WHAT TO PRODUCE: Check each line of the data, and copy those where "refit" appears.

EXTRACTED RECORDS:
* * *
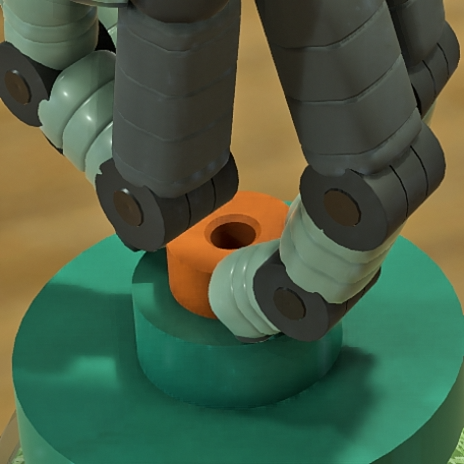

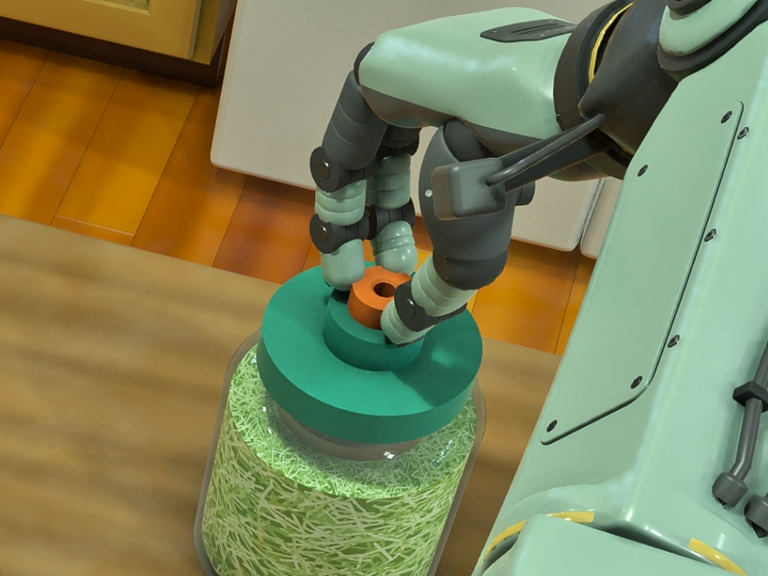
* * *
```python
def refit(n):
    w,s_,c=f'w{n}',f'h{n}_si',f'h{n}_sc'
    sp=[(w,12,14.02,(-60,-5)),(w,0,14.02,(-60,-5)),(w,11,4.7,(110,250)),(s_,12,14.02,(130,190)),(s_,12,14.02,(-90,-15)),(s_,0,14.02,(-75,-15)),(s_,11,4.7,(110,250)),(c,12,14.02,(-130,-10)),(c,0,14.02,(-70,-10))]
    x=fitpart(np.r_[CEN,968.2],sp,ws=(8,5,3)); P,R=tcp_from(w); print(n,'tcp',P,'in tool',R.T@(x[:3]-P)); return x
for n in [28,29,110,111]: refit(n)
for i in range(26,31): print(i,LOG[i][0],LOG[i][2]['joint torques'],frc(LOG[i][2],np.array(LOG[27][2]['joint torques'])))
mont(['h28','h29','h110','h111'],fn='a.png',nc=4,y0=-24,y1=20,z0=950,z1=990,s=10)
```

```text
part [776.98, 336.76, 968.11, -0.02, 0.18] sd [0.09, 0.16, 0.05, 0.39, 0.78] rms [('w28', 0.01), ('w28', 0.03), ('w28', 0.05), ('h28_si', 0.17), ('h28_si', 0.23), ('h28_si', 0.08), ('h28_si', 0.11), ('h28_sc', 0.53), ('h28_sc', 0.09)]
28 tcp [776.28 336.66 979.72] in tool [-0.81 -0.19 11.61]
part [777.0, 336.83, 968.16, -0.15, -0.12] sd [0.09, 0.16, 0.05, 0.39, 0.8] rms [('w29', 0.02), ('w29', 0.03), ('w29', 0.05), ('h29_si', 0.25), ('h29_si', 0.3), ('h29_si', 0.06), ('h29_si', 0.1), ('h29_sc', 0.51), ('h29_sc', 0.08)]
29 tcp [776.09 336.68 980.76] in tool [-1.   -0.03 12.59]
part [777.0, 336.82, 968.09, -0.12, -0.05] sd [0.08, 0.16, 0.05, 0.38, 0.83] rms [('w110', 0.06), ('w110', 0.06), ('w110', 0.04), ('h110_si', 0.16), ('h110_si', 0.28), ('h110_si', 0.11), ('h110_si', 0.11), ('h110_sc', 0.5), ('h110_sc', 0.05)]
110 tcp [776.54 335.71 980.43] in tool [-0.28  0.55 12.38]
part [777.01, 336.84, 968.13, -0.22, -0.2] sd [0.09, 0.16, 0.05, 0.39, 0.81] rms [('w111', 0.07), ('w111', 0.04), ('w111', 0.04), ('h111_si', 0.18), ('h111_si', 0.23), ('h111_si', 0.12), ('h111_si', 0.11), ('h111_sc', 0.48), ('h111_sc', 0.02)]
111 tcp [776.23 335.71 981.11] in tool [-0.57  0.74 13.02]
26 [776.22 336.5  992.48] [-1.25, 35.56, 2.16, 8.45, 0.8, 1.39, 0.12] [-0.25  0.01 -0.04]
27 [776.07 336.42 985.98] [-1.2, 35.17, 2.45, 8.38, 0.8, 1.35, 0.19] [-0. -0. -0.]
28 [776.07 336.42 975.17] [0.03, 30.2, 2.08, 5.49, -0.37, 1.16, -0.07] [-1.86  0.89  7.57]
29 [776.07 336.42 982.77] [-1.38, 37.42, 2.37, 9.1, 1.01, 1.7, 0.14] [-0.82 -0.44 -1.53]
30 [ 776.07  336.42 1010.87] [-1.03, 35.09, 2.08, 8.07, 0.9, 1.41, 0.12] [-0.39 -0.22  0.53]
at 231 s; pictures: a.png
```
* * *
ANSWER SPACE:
def refit(n):
for n in [28,29,110,111]: refit(n)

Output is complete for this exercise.